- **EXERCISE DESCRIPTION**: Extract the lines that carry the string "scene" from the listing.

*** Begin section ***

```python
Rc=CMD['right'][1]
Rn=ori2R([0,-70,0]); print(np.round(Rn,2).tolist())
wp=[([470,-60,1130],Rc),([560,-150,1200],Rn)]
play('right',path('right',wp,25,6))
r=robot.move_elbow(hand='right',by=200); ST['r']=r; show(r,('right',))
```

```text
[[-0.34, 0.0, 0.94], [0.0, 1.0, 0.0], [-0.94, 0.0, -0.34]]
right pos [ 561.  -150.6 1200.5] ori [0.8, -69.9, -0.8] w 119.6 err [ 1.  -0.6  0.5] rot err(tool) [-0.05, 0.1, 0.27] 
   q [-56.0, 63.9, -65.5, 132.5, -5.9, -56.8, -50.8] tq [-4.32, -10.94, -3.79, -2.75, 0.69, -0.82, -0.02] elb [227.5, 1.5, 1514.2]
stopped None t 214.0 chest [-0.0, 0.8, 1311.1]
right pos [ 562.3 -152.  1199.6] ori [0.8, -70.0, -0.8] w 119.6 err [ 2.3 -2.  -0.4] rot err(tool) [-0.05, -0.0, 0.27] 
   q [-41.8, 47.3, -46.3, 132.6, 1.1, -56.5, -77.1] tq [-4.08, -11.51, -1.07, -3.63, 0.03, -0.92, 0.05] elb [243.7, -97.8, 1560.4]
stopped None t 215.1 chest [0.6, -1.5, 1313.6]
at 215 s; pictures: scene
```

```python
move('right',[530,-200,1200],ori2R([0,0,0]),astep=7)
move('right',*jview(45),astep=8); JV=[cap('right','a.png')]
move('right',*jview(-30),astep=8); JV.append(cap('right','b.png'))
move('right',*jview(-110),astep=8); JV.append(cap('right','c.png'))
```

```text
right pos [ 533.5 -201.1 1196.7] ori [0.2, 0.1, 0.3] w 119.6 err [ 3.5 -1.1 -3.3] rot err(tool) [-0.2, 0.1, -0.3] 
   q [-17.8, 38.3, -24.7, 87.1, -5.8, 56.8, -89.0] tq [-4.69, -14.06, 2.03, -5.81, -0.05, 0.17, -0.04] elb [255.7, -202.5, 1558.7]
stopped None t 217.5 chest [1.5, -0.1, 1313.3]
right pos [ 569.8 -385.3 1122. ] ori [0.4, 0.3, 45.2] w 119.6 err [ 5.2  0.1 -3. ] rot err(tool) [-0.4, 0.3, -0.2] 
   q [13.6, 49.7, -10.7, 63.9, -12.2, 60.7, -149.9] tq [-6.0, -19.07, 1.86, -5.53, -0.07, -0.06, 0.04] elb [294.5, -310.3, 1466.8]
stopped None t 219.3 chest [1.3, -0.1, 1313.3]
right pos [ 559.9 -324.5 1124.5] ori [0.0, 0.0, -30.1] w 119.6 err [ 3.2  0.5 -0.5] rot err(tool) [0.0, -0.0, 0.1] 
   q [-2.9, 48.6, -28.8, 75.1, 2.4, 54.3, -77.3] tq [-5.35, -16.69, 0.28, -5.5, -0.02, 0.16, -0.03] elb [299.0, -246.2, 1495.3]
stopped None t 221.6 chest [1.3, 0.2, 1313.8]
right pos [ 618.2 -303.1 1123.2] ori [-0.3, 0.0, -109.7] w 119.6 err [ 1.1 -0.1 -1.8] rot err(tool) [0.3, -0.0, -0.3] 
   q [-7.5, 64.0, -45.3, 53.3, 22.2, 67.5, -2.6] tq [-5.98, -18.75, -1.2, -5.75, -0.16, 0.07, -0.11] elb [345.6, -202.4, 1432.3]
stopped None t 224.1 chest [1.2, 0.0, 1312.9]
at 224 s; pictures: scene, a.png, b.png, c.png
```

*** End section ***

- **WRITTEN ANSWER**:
at 215 s; pictures: scene
at 224 s; pictures: scene, a.png, b.png, c.png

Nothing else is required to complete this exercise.